SUGENG RAWUH SEDEREK-SEDEREK
SELAMAT MENIKMATI

Laman

Search This Blog

Wednesday, June 12, 2013

Trik Beserta Teori Memuji dan Mengkritik (mencela) Orang Lain dengan Indah


 تأكيد المدح بما يشبه الذم وعكسه


I.             PENDAHULUAN
Kehidupan sosial menuntut manusia sebagai makhluk sosial untuk berinteraksi antara satu sama lainnya. Dalam interaksi ini manusia akan memberikan respon atas segala gejala dan tingkah laku yang ia amati. Respon tersebut salah satunya berbentuk penilaian yang dirumuskan berdasarkan fenomena yang ada. Tatkala otak manusia menangkap sebuah fenomena yang membuatnya terkagum atau tidak suka, maka ia akan menerjemahkan (encoding) perasaan tersebut ke dalam sebuah ungkapkan atau pernyataan yang mengandung rasa pujian (المدح) atau celaan (الذم).
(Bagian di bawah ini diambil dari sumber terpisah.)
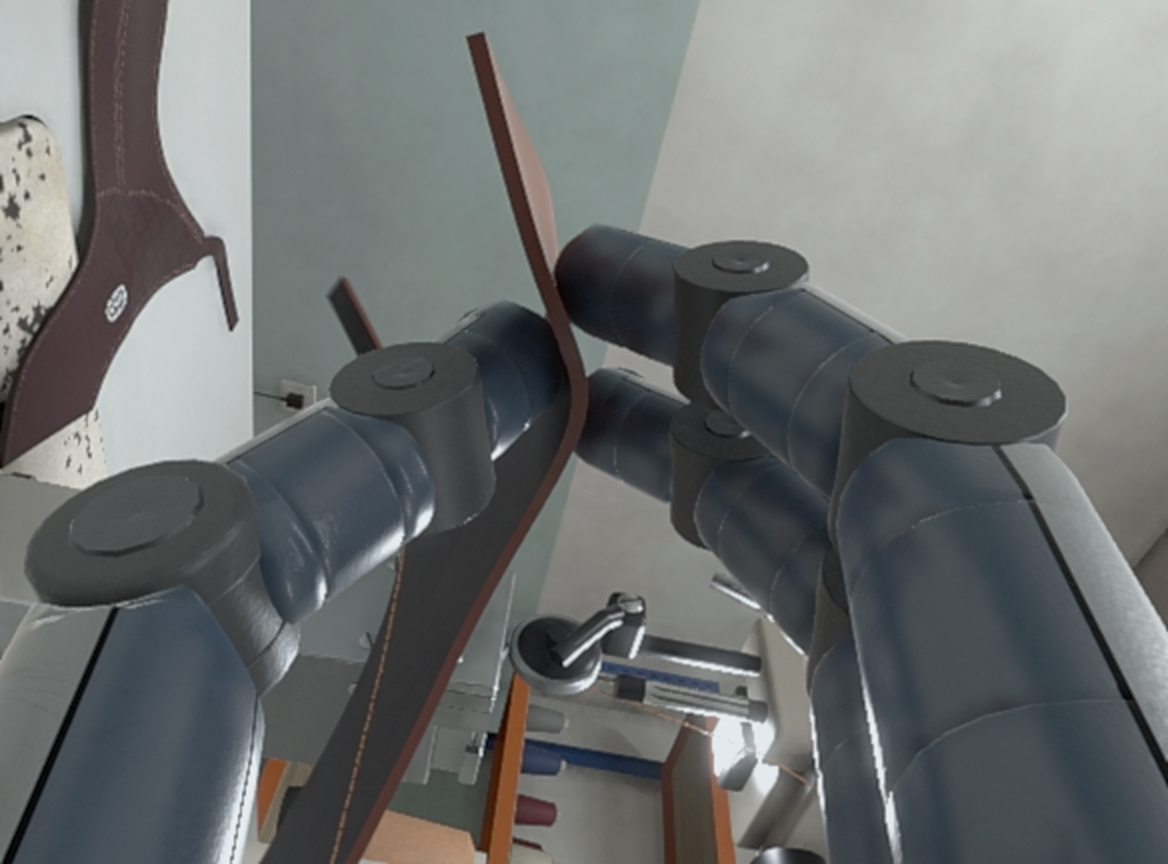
Proses penerjemahan tersebut memunculkan banyak pertimbangan mengenai gaya bahasa apakah yang hendak dipakai, tentunya harus disesuaikan dengan tingkat penangkapan (decoding) mukhatab, agar pesan yang telah dilontarkan (sending) oleh mutakallim dapat maksimal ditangkap oleh mukhatab. Salah satu gaya bahasa yang dapat digunakan adalah gaya bahasa تأكيد المدح بما يشبه الذم untuk perasaan kagum (suka) atau gaya bahasa تأكيد الذم بما يشبه المدح untuk perasaan tidak suka.
Pembahasan mengenai kedua gaya bahasa tersebut banyak dibahas dalam kajian ilmu balaghah, tepatnya pada bagian ilmu badi’. Kedua gaya bahasa ini dalam ilmu badi’ merupakan salah satu ragam dari keindahan makna (المحسّنات المعنوية).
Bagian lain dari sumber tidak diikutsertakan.